О, конечно, наш Боб никогда так не смог бы ответить на вызов радикального ислама, как Джордж Железная Рука. Пришло время консерваторов, я правильно понимаю? Прозрачный мир у всех уже вот тут, Интернет облажался… Дайте нам старых ценностей и новых противостояний, мы их так хотим! Поразительно, до чего он оказался вовремя! Между прочим, ты знаешь, что мне на него приносили? Ууу, вся страна встала бы на уши. Вульгарнейшая, многолетняя связь с продавщицей мясного отдела, пальцы как сосиски, жуткая бабища, знаю таких, — он даже не особенно скрывался! Но вообрази, как бы это выглядело: Боб Симпсон разоблачает любовную связь Джорджа Харриса! И это в то время, как он в любой своей предвыборной речи называет меня не иначе как неудачливым ухажером Дженни Пински, потому что твоя книга «Я ушла первой!» появляется аккурат перед выборами, через два года после описываемых событий! И мир узнает из этой книги, что Дженни Пински никогда не любила Боба Симпсона. Что она лишь проверяла, таков ли в душе президент сверхдержавы, как и любой кобелек из ее прошлой жизни. И что даже тогда, тогда, ты помнишь… в наш первый, самый первый день, когда ничего не было, ну почти ничего… ты помнишь, Дженни?
Ж (после паузы). Помню.
М (словно экзаменуя ее). Ну и где это было? А? Где это было?!
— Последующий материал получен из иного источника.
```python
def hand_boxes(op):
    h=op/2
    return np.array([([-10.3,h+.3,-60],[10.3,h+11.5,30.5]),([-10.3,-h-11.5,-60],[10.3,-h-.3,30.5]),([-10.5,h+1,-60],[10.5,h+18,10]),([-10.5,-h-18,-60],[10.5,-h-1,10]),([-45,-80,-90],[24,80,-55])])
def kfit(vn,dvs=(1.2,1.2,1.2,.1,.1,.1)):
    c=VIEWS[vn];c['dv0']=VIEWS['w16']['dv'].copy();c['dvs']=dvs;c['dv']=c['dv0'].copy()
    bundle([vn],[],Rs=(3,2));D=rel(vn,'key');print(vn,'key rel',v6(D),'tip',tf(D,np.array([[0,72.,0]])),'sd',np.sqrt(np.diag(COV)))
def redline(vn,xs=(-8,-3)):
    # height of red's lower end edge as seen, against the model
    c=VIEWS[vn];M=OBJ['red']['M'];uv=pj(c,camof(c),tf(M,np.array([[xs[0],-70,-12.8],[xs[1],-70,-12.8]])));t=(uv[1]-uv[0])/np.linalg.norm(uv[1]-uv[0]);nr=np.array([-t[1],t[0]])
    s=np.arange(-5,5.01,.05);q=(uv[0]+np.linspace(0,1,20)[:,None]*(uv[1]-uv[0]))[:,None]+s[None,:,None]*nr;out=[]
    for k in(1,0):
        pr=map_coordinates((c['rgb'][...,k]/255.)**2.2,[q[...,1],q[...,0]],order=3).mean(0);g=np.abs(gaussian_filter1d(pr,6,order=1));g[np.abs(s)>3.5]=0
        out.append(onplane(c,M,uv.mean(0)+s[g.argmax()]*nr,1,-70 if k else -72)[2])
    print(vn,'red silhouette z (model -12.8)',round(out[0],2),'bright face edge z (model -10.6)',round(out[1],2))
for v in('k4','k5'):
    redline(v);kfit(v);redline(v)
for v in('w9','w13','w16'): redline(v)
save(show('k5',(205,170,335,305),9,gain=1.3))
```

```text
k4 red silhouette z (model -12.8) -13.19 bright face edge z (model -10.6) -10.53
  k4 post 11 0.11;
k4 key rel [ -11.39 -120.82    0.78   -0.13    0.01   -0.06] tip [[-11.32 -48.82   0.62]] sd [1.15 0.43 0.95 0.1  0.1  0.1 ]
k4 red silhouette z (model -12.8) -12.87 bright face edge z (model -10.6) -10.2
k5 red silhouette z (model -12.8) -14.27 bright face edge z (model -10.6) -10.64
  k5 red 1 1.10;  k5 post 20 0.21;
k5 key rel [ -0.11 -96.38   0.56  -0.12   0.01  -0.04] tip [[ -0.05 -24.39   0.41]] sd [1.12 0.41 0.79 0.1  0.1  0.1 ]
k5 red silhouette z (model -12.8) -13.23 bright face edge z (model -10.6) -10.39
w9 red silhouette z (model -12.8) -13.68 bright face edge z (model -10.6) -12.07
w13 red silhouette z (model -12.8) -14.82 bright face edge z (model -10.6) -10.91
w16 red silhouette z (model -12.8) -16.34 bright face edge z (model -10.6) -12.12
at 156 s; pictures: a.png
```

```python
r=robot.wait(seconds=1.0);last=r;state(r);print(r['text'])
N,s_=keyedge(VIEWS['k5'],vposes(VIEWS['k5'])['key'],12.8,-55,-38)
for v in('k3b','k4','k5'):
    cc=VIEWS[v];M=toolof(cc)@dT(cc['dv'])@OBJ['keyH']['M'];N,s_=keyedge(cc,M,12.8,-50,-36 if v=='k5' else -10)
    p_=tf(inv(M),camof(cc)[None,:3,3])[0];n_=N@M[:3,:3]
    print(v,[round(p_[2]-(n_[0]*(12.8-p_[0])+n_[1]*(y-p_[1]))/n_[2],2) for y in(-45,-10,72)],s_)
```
Ж (помолчав, со вздохом). В Хьюстоне.
М (неуверенно). И что я там делал?
Ж. Ты выступал… перед автовладельцами.
М. Точно, перед автовладельцами. Но потом, после выступления… ты помнишь?
Ж. Помню. (Улыбается.) Я принесла тебе статистику. Ты покраснел.
М (мрачно). От счастья. (Издевательски сюсюкает.) От щасья, Дженни! А что было потом?
Ж. А сам ты не помнишь?
М. Отчего же, отлично помню! Ты так описала это в своей книге, что я никогда теперь не забуду! Ты так ярко изобразила свое отвращение при виде раскрасневшегося самца, ты даже отвернулась, когда он полез к тебе со слюнявыми поцелуями! Так, Дженни? Мне казалось, ты отворачиваешься от смущения… ты так улыбалась… а ты, оказывается, из брезгливости, да? И улыбалась от шока, просто от шока? Это было… это было, может быть, единственное мое воспоминание за всю жизнь… за всю… (Встряхивает головой.) Полный триумф, да, Дженни? Сколько они тебе заплатили, эти… эти…
Ж. Саймон и Шустер.
М. Да, да, сколько тебе заплатили эти два лысых ублюдка? Миллион, два, три? Но они не учли главного, Дженни: в стране победили консервативные ценности! Из тебя не получилось даже полновесного символа женского равноправия. Ты так и осталась в их глазах шлюхой, поставившей рискованный эксперимент на боссе. У нас ведь нация консерваторов, Дженни. Этого ты и не учла. Они забыли тебя через полгода, а женское движение возглавляет моя жена, плоскогрудая кобыла Барби… бывшая жена, слава Богу. Кстати, не сказать, чтобы она пользовалась в этом качестве большим успехом. Движение ее захлебывается очень быстро, потому что куда большую славу набирает Мэри Стаффорд, простая, как три копейки, толстая мать пятерых детей, абсолютная корова, олицетворение покорной и доброй самки! Глобализация кончилась, пошел возврат, в моде семейные ценности, голубых поперли из армии! И Боб Симпсон, сделавшись символом либеральной оппозиции, читает свои занудные лекции с огромным успехом под овации мыслящей части страны, а в остальное время тихо себе живет в роскошном особняке в родном этом, как его, мать твою, Теннесси, — тогда как Дженнифер Пински, автор единственного бестселлера, терпит катастрофический крах и становится национальным позором. Вот так, господа присяжные заседатели! И в конце концов ей ничего не остается, как выйти замуж за скучнейшего ортодоксального еврея и спрятаться от глаз людских в далекой Европе. Но, слава Богу, шеф моей охраны остался моим другом. Просто другом. Отслеживает всех, кого надо. И вот я здесь. (Кланяется.)